Однажды я шла на вызов по улице Гоголя в направлении Бе­резовой рощи. Ты ведь помнишь это место? Над городом стояли низкие свинцовые тучи, даже не тучи, а клубящееся отвратительное месиво, из которого сеяла водяная мелкая пыль. Настроение, вероятно, из-за погоды было подавленное, ощущение какого-то вселенского гнета легло на плечи неимоверной тяжестью. В такие дни всегда боль­шое количество вызовов. У меня тоже сердце давило — стенокардия. И внезапно передо мной открылась совершенно иная картина. Это было нечто вроде видения. Я увидела ясный солнечный день. Но вместо привычных пятиэтажек — частично выветрившиеся руины. Кругом ни души. Лишь Березовая роща разрослась дико и страшно. Необычай­но уродливые, агрессивные деревья и выше человеческого роста травы захватывали, обживали развалины города. Все было зримо, отчетливо и страшно. И еще я знала: да, после ядерной войны это будет выглядеть именно так. Мне сделалось нестерпимо тоскливо и жутко, словно я оказалась в западне, из которой нет выхода. Видение длилось недолго, очевидно, несколько мгновений, но в эти мгновения вместилось немыслимо много!.. Я словно пе­режила ядерную катастрофу, ее последствия, ощутила всю безнадеж­ность и отчаяние оставшихся в живых... Потом картина померкла, я шла по улице Гоголя в сторону Березовой рощи. Сеял мелкий бесцветный дождик.

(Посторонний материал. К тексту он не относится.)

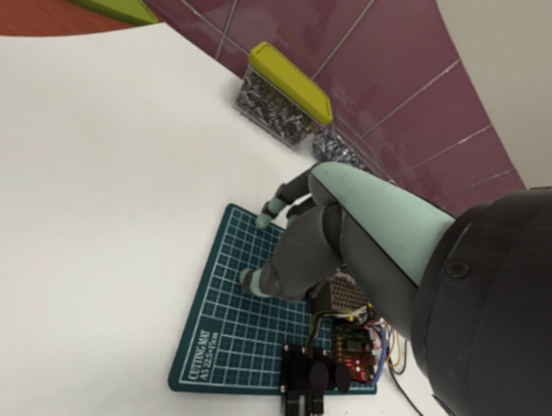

Ну вот, начала во здравие — кончила за упокой! Прямо не письмо, а компот ассорти. Это я шучу. Улыбнулся? Тогда — до свидания. Дней через десять зайду за твоим письмом. Его еще не будет, и я снова приду через два дня...

Алла.

Письмо одиннадцатое

(начало октября)

Здравствуй, милая!

Действительно, письмо твое — настоящий компот ассорти. Ехал на почту и смотрел сквозь ветровое стекло на побуревшие, нахохлившиеся, словно большие птицы, деревья, на запорошенную снегом траву, и осенняя эта картина навевала тоску и разные там мысли о бренности бытия. И все же я поймал себя на том, что улыбаюсь. Конечно, не над хрупкостью нашего бытия — просто вообразил тебя рядом со мной в прыгающем по ухабам уазике, не­даром зовущимся "козликом". Глядя на унылые осенние пейзажи, ты когда-то говорила, что любишь настоящую сибирскую зиму, чтобы щеки горели и чтобы не ходить, а бегать, от крепкого и злого морозца.

Уж с чем-чем, а с морозами здесь проблем нет! Хорошо хоть — почти без ветра. Минус шестьдесят без ветра перено­сится лучше, нежели минус сорок пять с ветром. Прошлая зима не слишком-то прижимала нас по части холода, до шестидесяти ни разу не опускалось, хотя пятьдесят пять было, и не раз. Такой отчаянный морозище при небольшом количестве снега для жителей Западной Сибири представ­ляется, наверное, неестественным. Мне тоже поначалу виделась в том некая несуразность, потом привык.